Study Design: A retrospective cohort approach was used. Data on age, sex and race adjusted Medicare expenditures by HRR were obtained from Dartmouth Atlas website. MHS data were obtained from the MHS Data Repository. Patients in the MHS were assigned to one of 306 HRRs using zip code crosswalk obtained from Dartmouth Atlas. Utilization measures of inpatient days, hip and back surgery were also analyzed. Measures of variation included coefficient of variation (CoV) and interquartile range. Depending on the measure, HRRs with less than 5 surgical events over the study period were excluded from our analysis.

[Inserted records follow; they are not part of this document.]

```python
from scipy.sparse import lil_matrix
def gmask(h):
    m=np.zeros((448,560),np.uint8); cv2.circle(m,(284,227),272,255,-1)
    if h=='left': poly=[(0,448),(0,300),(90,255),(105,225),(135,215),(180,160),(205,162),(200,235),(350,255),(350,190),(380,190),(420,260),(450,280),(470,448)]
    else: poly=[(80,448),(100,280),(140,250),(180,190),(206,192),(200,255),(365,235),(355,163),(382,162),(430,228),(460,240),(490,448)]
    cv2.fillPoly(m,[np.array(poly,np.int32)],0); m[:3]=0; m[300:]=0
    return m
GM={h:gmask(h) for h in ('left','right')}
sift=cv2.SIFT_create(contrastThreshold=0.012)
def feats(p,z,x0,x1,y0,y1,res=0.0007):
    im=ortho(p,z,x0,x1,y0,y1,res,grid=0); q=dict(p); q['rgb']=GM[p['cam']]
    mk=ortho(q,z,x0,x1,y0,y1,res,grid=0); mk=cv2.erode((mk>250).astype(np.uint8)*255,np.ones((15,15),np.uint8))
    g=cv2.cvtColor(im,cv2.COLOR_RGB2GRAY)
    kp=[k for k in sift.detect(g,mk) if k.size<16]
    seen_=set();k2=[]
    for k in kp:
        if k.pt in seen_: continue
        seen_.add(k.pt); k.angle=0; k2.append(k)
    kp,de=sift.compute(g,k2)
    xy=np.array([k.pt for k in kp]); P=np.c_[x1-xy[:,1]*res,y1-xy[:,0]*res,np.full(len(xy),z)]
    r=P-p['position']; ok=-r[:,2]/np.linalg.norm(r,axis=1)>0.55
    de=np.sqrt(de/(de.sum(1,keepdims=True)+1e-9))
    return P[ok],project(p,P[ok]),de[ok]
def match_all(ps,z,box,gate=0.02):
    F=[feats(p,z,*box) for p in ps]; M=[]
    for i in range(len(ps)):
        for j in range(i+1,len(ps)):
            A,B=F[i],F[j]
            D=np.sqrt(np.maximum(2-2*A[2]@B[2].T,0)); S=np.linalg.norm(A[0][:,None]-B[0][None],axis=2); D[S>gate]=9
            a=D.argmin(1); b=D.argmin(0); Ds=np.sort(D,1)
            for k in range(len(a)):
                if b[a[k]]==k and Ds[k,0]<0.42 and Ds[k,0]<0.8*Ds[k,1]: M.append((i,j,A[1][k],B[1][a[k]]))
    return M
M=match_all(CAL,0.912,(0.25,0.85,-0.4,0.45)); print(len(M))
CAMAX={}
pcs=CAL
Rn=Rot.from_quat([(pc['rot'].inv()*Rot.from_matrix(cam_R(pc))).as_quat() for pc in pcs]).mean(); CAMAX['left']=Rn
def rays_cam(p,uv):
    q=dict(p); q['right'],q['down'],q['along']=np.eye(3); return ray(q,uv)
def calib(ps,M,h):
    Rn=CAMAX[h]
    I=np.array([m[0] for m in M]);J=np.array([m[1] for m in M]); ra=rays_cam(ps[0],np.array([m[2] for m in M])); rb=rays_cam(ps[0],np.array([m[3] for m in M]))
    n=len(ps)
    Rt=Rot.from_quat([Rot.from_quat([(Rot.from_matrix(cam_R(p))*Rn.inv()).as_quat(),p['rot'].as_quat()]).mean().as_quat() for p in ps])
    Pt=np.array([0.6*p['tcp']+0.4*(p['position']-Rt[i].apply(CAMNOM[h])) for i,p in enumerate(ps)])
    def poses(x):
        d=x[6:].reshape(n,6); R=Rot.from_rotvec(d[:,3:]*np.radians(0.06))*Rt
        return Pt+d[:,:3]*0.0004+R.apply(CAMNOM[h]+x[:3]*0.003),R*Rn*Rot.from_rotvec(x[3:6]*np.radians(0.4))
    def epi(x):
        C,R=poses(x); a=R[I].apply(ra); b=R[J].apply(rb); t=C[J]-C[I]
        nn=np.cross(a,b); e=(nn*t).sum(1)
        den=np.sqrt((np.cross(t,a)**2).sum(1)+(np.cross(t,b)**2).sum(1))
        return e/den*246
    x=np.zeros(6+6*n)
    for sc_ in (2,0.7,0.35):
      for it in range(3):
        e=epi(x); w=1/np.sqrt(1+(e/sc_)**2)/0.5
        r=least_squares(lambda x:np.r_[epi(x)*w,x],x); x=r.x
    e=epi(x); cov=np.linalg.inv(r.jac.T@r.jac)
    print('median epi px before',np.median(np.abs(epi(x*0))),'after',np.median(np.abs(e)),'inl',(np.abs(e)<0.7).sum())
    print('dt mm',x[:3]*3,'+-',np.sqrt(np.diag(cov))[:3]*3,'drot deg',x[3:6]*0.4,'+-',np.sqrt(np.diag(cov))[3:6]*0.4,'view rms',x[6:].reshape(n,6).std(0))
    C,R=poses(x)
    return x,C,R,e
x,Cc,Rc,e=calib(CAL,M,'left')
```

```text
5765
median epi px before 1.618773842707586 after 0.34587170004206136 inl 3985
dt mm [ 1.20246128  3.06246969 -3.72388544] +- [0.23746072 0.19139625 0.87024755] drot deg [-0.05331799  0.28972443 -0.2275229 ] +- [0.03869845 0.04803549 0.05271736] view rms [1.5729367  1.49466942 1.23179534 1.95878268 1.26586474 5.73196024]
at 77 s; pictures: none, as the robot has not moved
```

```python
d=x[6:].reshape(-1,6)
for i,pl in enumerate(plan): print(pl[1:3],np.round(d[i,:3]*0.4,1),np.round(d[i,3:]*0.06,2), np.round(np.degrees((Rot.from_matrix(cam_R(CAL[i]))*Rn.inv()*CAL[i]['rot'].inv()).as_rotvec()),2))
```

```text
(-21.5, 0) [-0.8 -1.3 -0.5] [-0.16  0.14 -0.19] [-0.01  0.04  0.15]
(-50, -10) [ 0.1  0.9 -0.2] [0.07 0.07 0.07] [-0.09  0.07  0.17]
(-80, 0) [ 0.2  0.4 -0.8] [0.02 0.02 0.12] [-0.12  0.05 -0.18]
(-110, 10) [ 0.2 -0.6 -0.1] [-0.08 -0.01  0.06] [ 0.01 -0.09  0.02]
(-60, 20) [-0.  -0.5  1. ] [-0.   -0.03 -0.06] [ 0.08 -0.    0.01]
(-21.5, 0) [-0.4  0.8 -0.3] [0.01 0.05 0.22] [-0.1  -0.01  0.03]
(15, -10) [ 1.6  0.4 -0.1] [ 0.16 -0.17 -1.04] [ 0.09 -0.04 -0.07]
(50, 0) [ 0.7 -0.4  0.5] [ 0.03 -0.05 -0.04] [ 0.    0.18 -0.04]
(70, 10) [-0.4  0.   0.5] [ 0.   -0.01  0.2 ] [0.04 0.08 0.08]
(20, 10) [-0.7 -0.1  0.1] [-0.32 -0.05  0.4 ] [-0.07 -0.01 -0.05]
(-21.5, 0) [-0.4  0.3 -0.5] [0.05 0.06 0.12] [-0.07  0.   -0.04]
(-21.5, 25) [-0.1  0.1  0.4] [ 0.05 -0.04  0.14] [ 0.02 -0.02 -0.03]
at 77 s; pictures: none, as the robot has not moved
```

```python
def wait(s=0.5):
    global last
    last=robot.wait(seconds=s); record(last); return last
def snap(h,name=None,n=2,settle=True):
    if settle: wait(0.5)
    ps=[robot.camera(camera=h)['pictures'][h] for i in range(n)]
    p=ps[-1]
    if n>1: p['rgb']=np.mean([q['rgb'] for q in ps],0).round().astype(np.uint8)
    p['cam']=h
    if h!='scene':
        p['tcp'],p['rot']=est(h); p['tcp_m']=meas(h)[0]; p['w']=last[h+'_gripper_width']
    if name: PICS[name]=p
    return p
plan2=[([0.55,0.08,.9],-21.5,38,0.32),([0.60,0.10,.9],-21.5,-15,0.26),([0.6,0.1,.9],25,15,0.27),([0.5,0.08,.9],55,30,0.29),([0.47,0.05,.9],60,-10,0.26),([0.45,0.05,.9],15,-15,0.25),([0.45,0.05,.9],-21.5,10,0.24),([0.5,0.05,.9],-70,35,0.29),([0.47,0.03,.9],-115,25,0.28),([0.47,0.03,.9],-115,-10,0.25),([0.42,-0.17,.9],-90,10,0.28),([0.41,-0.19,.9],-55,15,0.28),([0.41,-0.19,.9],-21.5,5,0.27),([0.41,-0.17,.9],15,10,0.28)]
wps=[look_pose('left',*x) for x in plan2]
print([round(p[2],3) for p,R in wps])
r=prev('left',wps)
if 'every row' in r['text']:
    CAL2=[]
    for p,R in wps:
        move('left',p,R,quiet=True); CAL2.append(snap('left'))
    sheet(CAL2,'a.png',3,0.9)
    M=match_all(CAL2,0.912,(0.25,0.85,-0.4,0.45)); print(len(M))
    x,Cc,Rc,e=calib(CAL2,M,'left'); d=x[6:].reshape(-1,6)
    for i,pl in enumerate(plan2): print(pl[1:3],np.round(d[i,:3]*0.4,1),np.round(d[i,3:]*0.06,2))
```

Population Studied: Medicare beneficiaries included those above 65 years from 2007 to 2010. MHS Beneficiaries included military personnel, retirees and dependents above 18 years living within the U.S. and enrolled in TRICARE Prime, an HMO-like option in which all enrollees are assigned a Primary Care Manager. For MHS, we included data from 2007 and 2010 (the only 2 years available at the time of this study). The average number of enrollees per year was 3.4 million and 10.1 million within the MHS and Medicare respectively.

Principal Findings: The CoV for spending was higher in the MHS compared with Medicare (0.27, 0.15, respectively). Interquartile range was also higher in MHS compared to Medicare (1.44 and 1.22, respectively). The top 5 Medicare spending markets differed from top MHS spenders although the bottom 5 Markets exhibited some similarity as they were mostly located in the upper Midwest. The CoV for inpatient days was lower in Medicare compared to MHS (0.19, 1.29). Hip and back surgery rates were variable within Medicare and MHS with COV greater than 0.9 in both systems.

Conclusions: Despite being a managed care system, geographic variation in spending exists within the MHS to a higher degree than in Medicare. This may be partially explained by demographic differences in patient population in the MHS in addition to other unaccounted factors. Although variation in inpatient days was similar, other measures such as rates of back and hip surgery were highly variable within both systems.

Implications for Policy or Practice: Assessing variation in healthcare spending and utilization within the MHS compared with Medicare provides insight into potential sources of variation. Higher variation in spending within MHS may reflect its diverse patient population or a lessened delivery of integrated care given similar reimbursement rates to Medicare. This may inform policy solutions aimed at reducing unwarranted variation in health care.